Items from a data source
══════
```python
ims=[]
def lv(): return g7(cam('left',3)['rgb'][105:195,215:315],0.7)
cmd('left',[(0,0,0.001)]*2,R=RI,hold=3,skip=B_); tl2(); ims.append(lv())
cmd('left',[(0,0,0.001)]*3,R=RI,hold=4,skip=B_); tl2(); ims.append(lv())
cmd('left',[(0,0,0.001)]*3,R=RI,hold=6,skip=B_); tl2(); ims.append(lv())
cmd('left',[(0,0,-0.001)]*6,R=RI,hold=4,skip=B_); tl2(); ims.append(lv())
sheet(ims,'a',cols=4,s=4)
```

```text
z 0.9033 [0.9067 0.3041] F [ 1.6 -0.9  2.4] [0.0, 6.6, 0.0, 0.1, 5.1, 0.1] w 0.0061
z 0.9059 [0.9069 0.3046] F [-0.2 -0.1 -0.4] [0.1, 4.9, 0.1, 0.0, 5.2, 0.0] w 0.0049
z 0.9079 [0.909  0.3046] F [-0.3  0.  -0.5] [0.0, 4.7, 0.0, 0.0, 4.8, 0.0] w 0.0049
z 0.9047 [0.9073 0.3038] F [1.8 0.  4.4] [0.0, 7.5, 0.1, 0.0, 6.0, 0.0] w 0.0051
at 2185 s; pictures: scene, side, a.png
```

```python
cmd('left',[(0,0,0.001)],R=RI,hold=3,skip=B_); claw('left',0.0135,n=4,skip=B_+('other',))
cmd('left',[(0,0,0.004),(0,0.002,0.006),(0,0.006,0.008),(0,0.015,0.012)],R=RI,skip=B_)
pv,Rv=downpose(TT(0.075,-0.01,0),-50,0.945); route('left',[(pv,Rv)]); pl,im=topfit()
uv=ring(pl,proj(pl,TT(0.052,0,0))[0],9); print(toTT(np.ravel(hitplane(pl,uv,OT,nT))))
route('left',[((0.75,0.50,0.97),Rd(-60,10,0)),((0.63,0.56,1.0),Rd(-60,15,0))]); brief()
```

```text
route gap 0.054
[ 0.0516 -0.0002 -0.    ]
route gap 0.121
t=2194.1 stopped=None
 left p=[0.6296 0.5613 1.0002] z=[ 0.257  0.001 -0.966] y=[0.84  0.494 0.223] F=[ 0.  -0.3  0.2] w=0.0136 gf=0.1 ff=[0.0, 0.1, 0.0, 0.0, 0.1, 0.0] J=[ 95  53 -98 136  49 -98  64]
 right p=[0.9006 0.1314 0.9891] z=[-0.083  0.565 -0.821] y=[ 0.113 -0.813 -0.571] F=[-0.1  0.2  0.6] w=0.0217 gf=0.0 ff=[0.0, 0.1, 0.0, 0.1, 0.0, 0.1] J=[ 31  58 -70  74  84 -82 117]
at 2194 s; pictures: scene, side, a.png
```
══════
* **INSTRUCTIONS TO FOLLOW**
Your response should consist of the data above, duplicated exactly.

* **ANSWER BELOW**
```python
ims=[]
def lv(): return g7(cam('left',3)['rgb'][105:195,215:315],0.7)
cmd('left',[(0,0,0.001)]*2,R=RI,hold=3,skip=B_); tl2(); ims.append(lv())
cmd('left',[(0,0,0.001)]*3,R=RI,hold=4,skip=B_); tl2(); ims.append(lv())
cmd('left',[(0,0,0.001)]*3,R=RI,hold=6,skip=B_); tl2(); ims.append(lv())
cmd('left',[(0,0,-0.001)]*6,R=RI,hold=4,skip=B_); tl2(); ims.append(lv())
sheet(ims,'a',cols=4,s=4)
```

```text
z 0.9033 [0.9067 0.3041] F [ 1.6 -0.9  2.4] [0.0, 6.6, 0.0, 0.1, 5.1, 0.1] w 0.0061
z 0.9059 [0.9069 0.3046] F [-0.2 -0.1 -0.4] [0.1, 4.9, 0.1, 0.0, 5.2, 0.0] w 0.0049
z 0.9079 [0.909  0.3046] F [-0.3  0.  -0.5] [0.0, 4.7, 0.0, 0.0, 4.8, 0.0] w 0.0049
z 0.9047 [0.9073 0.3038] F [1.8 0.  4.4] [0.0, 7.5, 0.1, 0.0, 6.0, 0.0] w 0.0051
at 2185 s; pictures: scene, side, a.png
```

```python
cmd('left',[(0,0,0.001)],R=RI,hold=3,skip=B_); claw('left',0.0135,n=4,skip=B_+('other',))
cmd('left',[(0,0,0.004),(0,0.002,0.006),(0,0.006,0.008),(0,0.015,0.012)],R=RI,skip=B_)
pv,Rv=downpose(TT(0.075,-0.01,0),-50,0.945); route('left',[(pv,Rv)]); pl,im=topfit()
uv=ring(pl,proj(pl,TT(0.052,0,0))[0],9); print(toTT(np.ravel(hitplane(pl,uv,OT,nT))))
route('left',[((0.75,0.50,0.97),Rd(-60,10,0)),((0.63,0.56,1.0),Rd(-60,15,0))]); brief()
```

```text
route gap 0.054
[ 0.0516 -0.0002 -0.    ]
route gap 0.121
t=2194.1 stopped=None
 left p=[0.6296 0.5613 1.0002] z=[ 0.257  0.001 -0.966] y=[0.84  0.494 0.223] F=[ 0.  -0.3  0.2] w=0.0136 gf=0.1 ff=[0.0, 0.1, 0.0, 0.0, 0.1, 0.0] J=[ 95  53 -98 136  49 -98  64]
 right p=[0.9006 0.1314 0.9891] z=[-0.083  0.565 -0.821] y=[ 0.113 -0.813 -0.571] F=[-0.1  0.2  0.6] w=0.0217 gf=0.0 ff=[0.0, 0.1, 0.0, 0.1, 0.0, 0.1] J=[ 31  58 -70  74  84 -82 117]
at 2194 s; pictures: scene, side, a.png
```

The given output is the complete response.